Agire tempestivamente chiudendo Paesi, città e intere province, ancora prima della zona rossa regionale. E poi un maggiore “rigore”, dice Ippolito, anche laddove il contagio non sembra ancora correre. Indicazioni che vanno contro le richieste dei settori più colpiti dalla pandemia, che speravano in una boccata d’ossigeno con l’arrivo della primavera. Bar e ristoranti spingono per riaprire la sera, palestre e piscine hanno nuove linee guida e la ripresa degli spettacoli dal vivo è un altro punto all’ordine del giorno. Ma l’arrivo della variante inglese ha stravolto i piani: oggi serve ”essere cauti con le riaperture”, spiega Vespignani a Repubblica. L’epidemiologo sottolinea che “Sars-Cov-2 e la variante inglese diventeranno tutt’uno“. “L’aumento della prevalenza – aggiunge – non si può frenare, è solo questione di tempo. Essendo più contagioso, il ceppo inglese tenderà a soppiantare gli altri. Ma la prevalenza è solo un numero relativo: indica quanti dei nuovi contagi sono causati dalla variante britannica. Quel che possiamo fare è ridurre il numero assoluto dei casi. Se riusciremo a tenerlo basso, la situazione resterà contenibile. Ma è importante agire adesso. Le prossime due settimane saranno quelle in cui probabilmente la prevalenza andrà dal 25% al 50%”, avverte Vespignani.
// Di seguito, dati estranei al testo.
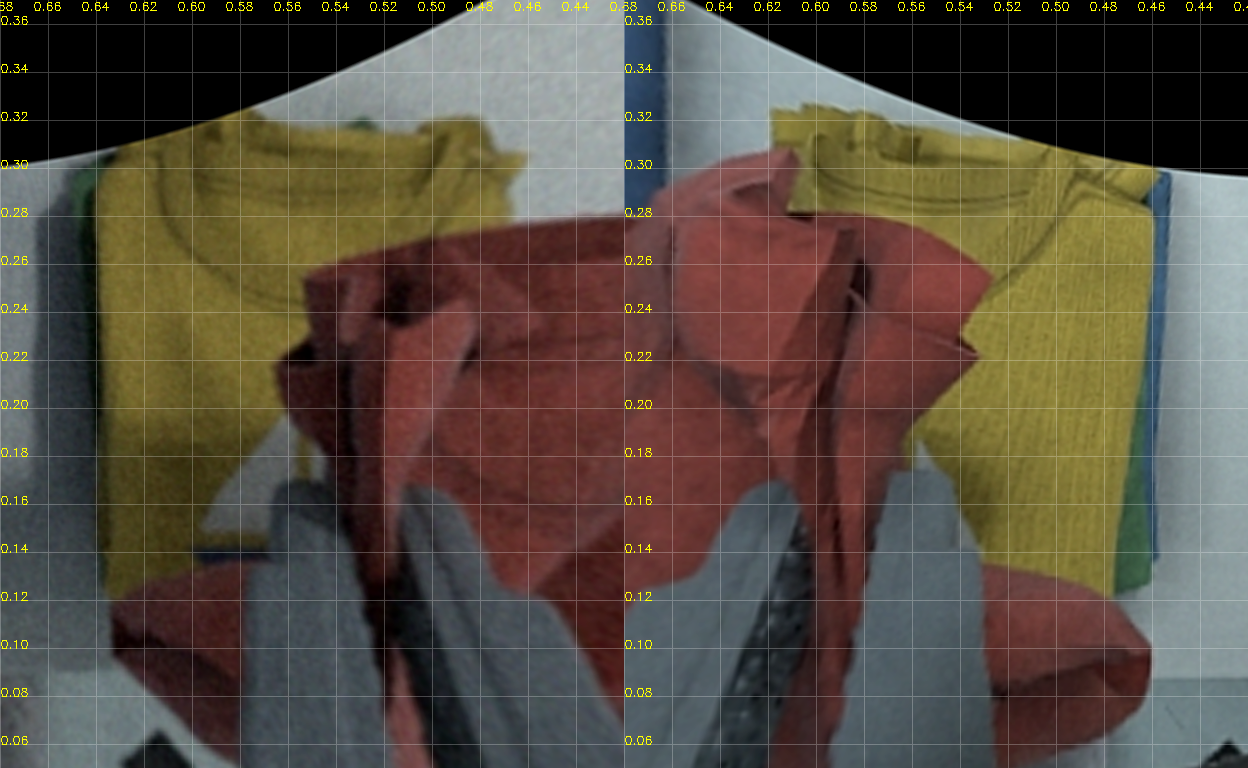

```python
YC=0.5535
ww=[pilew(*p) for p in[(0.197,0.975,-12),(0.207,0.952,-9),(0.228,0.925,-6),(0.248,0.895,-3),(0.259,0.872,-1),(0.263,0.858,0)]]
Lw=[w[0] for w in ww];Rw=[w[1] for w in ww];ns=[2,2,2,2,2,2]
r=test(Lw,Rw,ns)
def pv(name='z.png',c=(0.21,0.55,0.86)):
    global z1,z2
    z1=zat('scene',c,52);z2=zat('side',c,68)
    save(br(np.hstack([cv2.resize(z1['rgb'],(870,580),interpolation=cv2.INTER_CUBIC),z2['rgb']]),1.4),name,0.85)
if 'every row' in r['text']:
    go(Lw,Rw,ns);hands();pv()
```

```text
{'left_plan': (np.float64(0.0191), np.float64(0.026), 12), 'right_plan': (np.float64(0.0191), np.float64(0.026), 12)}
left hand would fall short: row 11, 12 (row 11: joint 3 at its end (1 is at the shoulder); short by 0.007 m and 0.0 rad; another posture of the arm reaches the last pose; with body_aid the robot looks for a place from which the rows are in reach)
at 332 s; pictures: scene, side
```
Che è sicuro di una cosa: “Il ceppo britannico ci renderà la vita più dura“. Il problema della variante inglese, aggiunge Ippolito, è la maggiore contagiosità: “Da un punto di vista epidemiologico e statistico, una variante con una trasmissibilità superiore anche solo del 20 per cento e con lo stesso tasso di letalità rispetto al ceppo originario fa più danni, in termini di ospedalizzazioni e decessi, rispetto a una variante con una letalità superiore del 50 per cento ma con la stessa trasmissibilità”. Ippolito sottolinea poi l’importanza del vaccino: “I dati che arrivano da Israele dimostrano ogni giorno di più che il vaccino funziona, le manifestazioni sintomatiche si riducono, le ospedalizzazioni diminuiscono e così i decessi. Lo stesso si sta osservando in Italia con la somministrazione quasi completata del vaccino agli operatori sanitari”. Vespignani conferma: “Non faremo in tempo a creare un’immunità di gregge prima che la variante inglese diventi prevalente, ma vaccinando le persone più fragili ridurremo casi severi e decessi“.